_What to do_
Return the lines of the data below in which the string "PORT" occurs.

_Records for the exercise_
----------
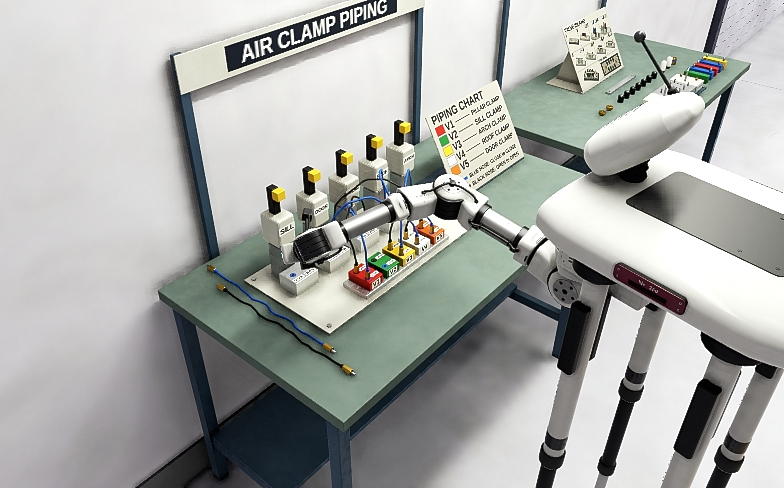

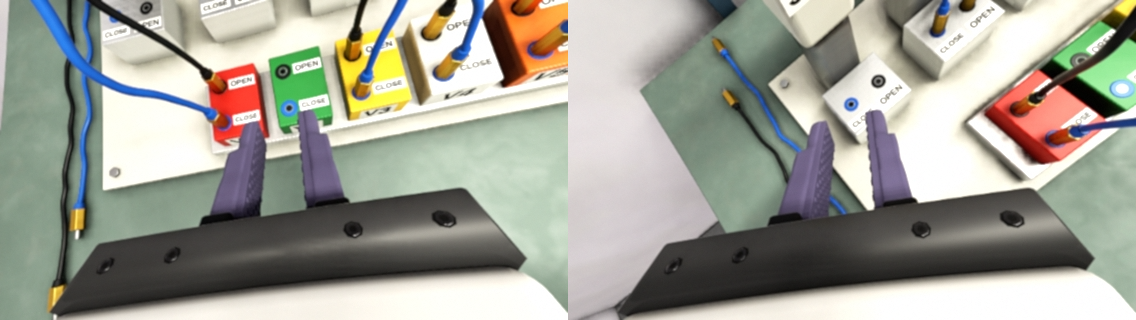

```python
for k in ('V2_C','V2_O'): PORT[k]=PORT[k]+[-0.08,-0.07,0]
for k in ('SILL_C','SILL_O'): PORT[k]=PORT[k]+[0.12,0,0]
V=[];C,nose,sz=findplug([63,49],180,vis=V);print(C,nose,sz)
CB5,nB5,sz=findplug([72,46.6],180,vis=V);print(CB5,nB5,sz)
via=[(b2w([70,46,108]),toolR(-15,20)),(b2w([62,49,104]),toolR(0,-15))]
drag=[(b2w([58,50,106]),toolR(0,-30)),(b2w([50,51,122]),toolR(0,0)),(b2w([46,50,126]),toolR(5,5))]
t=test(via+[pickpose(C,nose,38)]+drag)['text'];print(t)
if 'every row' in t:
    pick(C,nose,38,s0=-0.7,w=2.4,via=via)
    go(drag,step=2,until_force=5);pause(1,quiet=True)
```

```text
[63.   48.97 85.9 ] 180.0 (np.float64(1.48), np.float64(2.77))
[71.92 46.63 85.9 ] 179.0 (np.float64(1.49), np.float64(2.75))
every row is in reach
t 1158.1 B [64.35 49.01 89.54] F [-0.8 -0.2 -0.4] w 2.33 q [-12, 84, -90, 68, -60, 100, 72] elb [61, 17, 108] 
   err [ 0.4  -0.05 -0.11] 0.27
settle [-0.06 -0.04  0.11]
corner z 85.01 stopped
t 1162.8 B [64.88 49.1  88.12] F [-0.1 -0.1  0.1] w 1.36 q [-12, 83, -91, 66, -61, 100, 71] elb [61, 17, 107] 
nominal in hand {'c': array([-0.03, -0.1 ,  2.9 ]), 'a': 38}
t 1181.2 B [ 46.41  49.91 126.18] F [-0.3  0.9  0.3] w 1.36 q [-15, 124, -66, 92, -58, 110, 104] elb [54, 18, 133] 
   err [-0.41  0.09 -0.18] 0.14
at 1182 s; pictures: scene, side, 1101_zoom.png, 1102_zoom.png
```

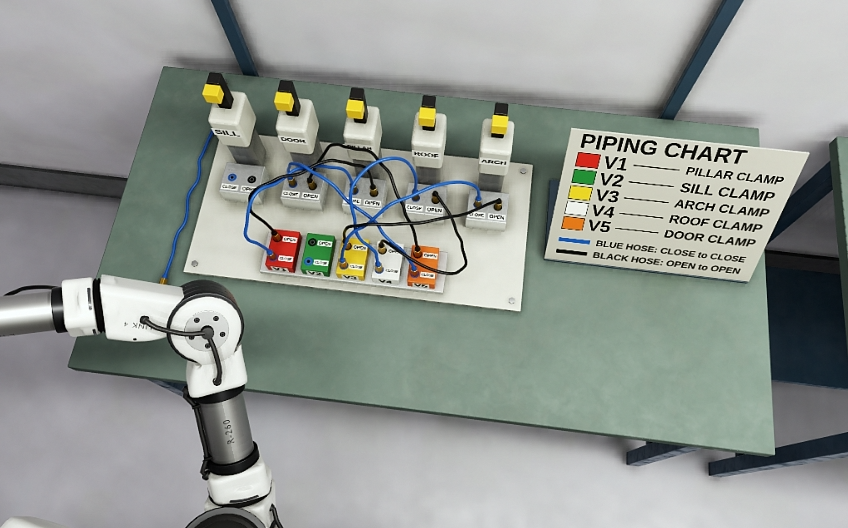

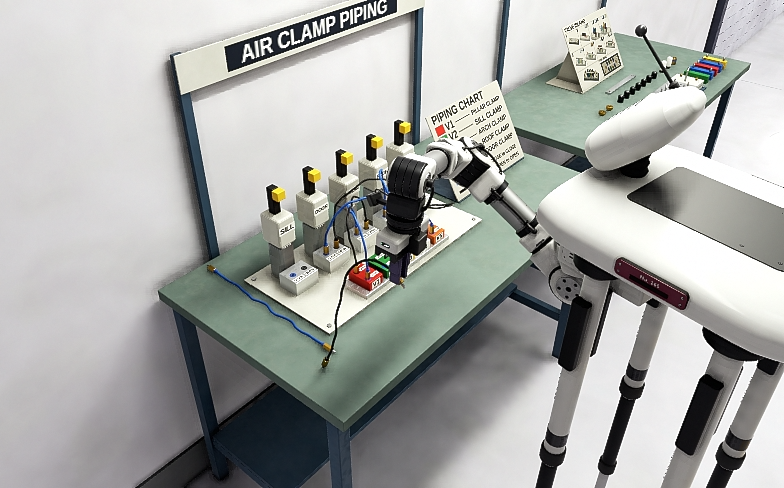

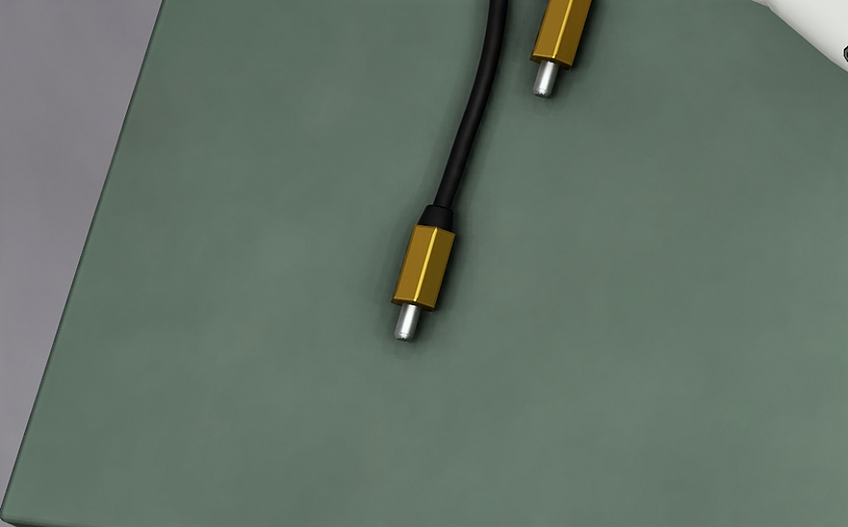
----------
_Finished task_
for k in ('V2_C','V2_O'): PORT[k]=PORT[k]+[-0.08,-0.07,0]
for k in ('SILL_C','SILL_O'): PORT[k]=PORT[k]+[0.12,0,0]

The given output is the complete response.